Ils sont sauvages, de même que nous appelons sauvages les fruits que la nature, de soi et de son progrès ordinaire, a produits, là où, à la vérité, ce sont ceux que nous avons altérés par notre artifice et détournés de l’ordre commun, que nous devrions plutôt appeler sauvages. Dans les premiers, sont vives et vigoureuses les vraies, les plus utiles et naturelles vertus et propriétés, lesquelles nous avons abâtardies chez les autres, et nous les avons seulement accommodées au plaisir de notre goût corrompu. Et pourtant la saveur même et la délicatesse, de divers fruits de ces contrées-là, sans culture, se trouvent excellentes à notre goût, à l’égal de nos fruits. 

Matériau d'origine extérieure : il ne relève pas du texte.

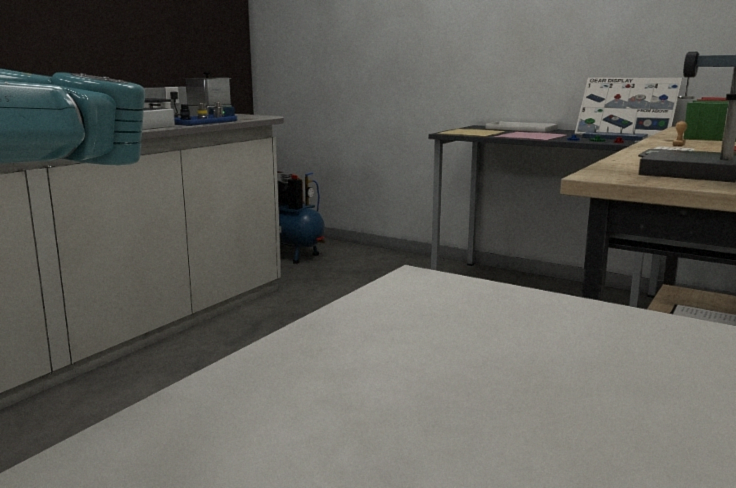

Ce n’est pas une vérité que l’art l’emporte sur notre grande et puissante mère Nature. Nous avons tant chargé la beauté et la richesse de ses ouvrages par nos inventions, que nous l’avons complètement étouffée. Partout où sa pureté reluit, elle fait vraiment honte à nos vaines et frivoles entreprises,

Le lierre vient beaucoup mieux de lui-même, 
l’arbousier croit plus beau dans des lieux solitaires ; 
et le chant des oiseaux est plus doux sans le secours de l’art. 
[Properce, I, II, 10]"

- Montaigne, Essais, Livre I, Chapitre XXXI, "Des Cannibales" (orthographe modernisée).

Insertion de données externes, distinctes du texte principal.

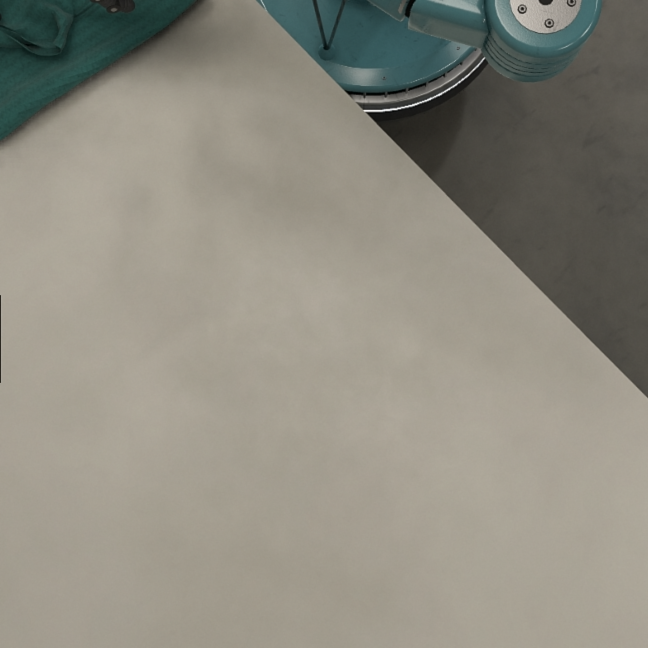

Texte en version originale 

"Or, je trouve, pour revenir à mon propos, qu’il n’y a rien de barbare et de sauvage en cette nation, à ce qu’on m’en a rapporté, sinon que chacun appelle barbarie ce qui n’est pas de son usage ; comme de vray il semble que nous n’avons autre mire de la verité et de la raison que l’exemple et idée des opinions et usances du païs où nous sommes. Là est tousjours la parfaicte religion, la parfaicte police, perfect et accomply usage de toutes choses. Ils sont sauvages, de mesmes que nous appellons sauvages les fruicts que nature, de soy et de son progrez ordinaire, a produicts : là où, à la verité, ce sont ceux que nous avons alterez par nostre artifice et detournez de l’ordre commun, que nous devrions appeller plutost sauvages. En ceux là sont vives et vigoureuses les vrayes, et plus utiles et naturelles vertus et proprietez, lesquelles nous avons abastardies en ceux-cy, et les avons seulement accommodées au plaisir de nostre goust corrompu. Et si pourtant la saveur mesme et delicatesse se treuve à nostre gout excellente, à l’envi des nostres, en divers fruits de ces contrées-là, sans culture. Ce n’est pas raison que l’art gaigne le point d’honneur sur nostre grande et puissante mere nature. Nous avons tant rechargé la beauté et richesse de ses ouvrages par nos inventions, que nous l’avons du tout estouffée. Si est-ce que, par tout où sa pureté reluit, elle fait une merveilleuse honte à nos vaines et frivoles entreprinses,

Et veniunt ederae sponte sua melius,
Surgit et in solis formosior arbutus antris,
Et volucres nulla dulcius arte canunt."

- Montaigne, Essais, l. I, chap. XXXI, "Des Cannibales".